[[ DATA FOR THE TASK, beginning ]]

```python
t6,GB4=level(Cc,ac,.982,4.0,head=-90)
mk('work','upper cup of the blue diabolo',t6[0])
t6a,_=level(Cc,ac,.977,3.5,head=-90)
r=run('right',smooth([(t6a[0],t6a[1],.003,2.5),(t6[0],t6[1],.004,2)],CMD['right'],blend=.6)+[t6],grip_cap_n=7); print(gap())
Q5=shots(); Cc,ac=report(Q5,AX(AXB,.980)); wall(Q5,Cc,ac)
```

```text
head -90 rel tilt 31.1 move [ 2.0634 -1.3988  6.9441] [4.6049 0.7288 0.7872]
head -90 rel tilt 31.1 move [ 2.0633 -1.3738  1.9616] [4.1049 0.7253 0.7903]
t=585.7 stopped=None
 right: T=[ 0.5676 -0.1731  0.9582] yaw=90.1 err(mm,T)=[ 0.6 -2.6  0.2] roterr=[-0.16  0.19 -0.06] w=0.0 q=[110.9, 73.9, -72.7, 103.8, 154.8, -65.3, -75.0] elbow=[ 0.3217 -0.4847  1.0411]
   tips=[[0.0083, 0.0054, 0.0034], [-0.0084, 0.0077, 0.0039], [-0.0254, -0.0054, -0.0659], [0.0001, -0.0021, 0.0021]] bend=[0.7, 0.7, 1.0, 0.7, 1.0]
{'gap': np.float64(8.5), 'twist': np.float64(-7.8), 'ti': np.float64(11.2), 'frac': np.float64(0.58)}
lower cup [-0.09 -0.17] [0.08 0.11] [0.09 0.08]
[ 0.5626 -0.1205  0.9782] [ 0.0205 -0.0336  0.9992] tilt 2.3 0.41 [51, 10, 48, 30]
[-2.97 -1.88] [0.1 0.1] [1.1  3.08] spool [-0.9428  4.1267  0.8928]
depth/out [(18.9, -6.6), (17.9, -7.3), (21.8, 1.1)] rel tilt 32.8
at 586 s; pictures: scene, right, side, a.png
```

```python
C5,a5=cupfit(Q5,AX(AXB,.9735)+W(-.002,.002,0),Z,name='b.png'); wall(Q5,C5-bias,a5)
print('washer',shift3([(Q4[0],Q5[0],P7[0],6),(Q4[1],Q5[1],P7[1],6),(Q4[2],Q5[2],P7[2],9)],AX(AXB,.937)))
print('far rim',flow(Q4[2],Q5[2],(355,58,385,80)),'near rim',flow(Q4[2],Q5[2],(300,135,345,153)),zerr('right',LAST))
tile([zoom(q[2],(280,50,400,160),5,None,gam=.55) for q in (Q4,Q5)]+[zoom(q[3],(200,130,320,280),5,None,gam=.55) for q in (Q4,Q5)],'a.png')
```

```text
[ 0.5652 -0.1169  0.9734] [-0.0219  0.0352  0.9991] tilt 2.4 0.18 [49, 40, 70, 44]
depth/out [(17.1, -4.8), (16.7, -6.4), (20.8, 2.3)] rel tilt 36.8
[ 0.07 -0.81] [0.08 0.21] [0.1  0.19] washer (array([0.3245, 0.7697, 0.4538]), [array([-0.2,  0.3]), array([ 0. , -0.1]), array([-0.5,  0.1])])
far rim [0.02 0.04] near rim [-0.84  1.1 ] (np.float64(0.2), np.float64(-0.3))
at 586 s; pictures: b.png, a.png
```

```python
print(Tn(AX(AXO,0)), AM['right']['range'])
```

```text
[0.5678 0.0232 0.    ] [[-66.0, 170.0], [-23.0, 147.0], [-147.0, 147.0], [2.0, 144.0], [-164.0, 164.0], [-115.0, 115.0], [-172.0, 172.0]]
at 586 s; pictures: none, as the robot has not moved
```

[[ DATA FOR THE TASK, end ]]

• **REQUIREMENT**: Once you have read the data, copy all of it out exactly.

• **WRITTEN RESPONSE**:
```python
t6,GB4=level(Cc,ac,.982,4.0,head=-90)
mk('work','upper cup of the blue diabolo',t6[0])
t6a,_=level(Cc,ac,.977,3.5,head=-90)
r=run('right',smooth([(t6a[0],t6a[1],.003,2.5),(t6[0],t6[1],.004,2)],CMD['right'],blend=.6)+[t6],grip_cap_n=7); print(gap())
Q5=shots(); Cc,ac=report(Q5,AX(AXB,.980)); wall(Q5,Cc,ac)
```

```text
head -90 rel tilt 31.1 move [ 2.0634 -1.3988  6.9441] [4.6049 0.7288 0.7872]
head -90 rel tilt 31.1 move [ 2.0633 -1.3738  1.9616] [4.1049 0.7253 0.7903]
t=585.7 stopped=None
 right: T=[ 0.5676 -0.1731  0.9582] yaw=90.1 err(mm,T)=[ 0.6 -2.6  0.2] roterr=[-0.16  0.19 -0.06] w=0.0 q=[110.9, 73.9, -72.7, 103.8, 154.8, -65.3, -75.0] elbow=[ 0.3217 -0.4847  1.0411]
   tips=[[0.0083, 0.0054, 0.0034], [-0.0084, 0.0077, 0.0039], [-0.0254, -0.0054, -0.0659], [0.0001, -0.0021, 0.0021]] bend=[0.7, 0.7, 1.0, 0.7, 1.0]
{'gap': np.float64(8.5), 'twist': np.float64(-7.8), 'ti': np.float64(11.2), 'frac': np.float64(0.58)}
lower cup [-0.09 -0.17] [0.08 0.11] [0.09 0.08]
[ 0.5626 -0.1205  0.9782] [ 0.0205 -0.0336  0.9992] tilt 2.3 0.41 [51, 10, 48, 30]
[-2.97 -1.88] [0.1 0.1] [1.1  3.08] spool [-0.9428  4.1267  0.8928]
depth/out [(18.9, -6.6), (17.9, -7.3), (21.8, 1.1)] rel tilt 32.8
at 586 s; pictures: scene, right, side, a.png
```

```python
C5,a5=cupfit(Q5,AX(AXB,.9735)+W(-.002,.002,0),Z,name='b.png'); wall(Q5,C5-bias,a5)
print('washer',shift3([(Q4[0],Q5[0],P7[0],6),(Q4[1],Q5[1],P7[1],6),(Q4[2],Q5[2],P7[2],9)],AX(AXB,.937)))
print('far rim',flow(Q4[2],Q5[2],(355,58,385,80)),'near rim',flow(Q4[2],Q5[2],(300,135,345,153)),zerr('right',LAST))
tile([zoom(q[2],(280,50,400,160),5,None,gam=.55) for q in (Q4,Q5)]+[zoom(q[3],(200,130,320,280),5,None,gam=.55) for q in (Q4,Q5)],'a.png')
```

```text
[ 0.5652 -0.1169  0.9734] [-0.0219  0.0352  0.9991] tilt 2.4 0.18 [49, 40, 70, 44]
depth/out [(17.1, -4.8), (16.7, -6.4), (20.8, 2.3)] rel tilt 36.8
[ 0.07 -0.81] [0.08 0.21] [0.1  0.19] washer (array([0.3245, 0.7697, 0.4538]), [array([-0.2,  0.3]), array([ 0. , -0.1]), array([-0.5,  0.1])])
far rim [0.02 0.04] near rim [-0.84  1.1 ] (np.float64(0.2), np.float64(-0.3))
at 586 s; pictures: b.png, a.png
```

```python
print(Tn(AX(AXO,0)), AM['right']['range'])
```

```text
[0.5678 0.0232 0.    ] [[-66.0, 170.0], [-23.0, 147.0], [-147.0, 147.0], [2.0, 144.0], [-164.0, 164.0], [-115.0, 115.0], [-172.0, 172.0]]
at 586 s; pictures: none, as the robot has not moved
```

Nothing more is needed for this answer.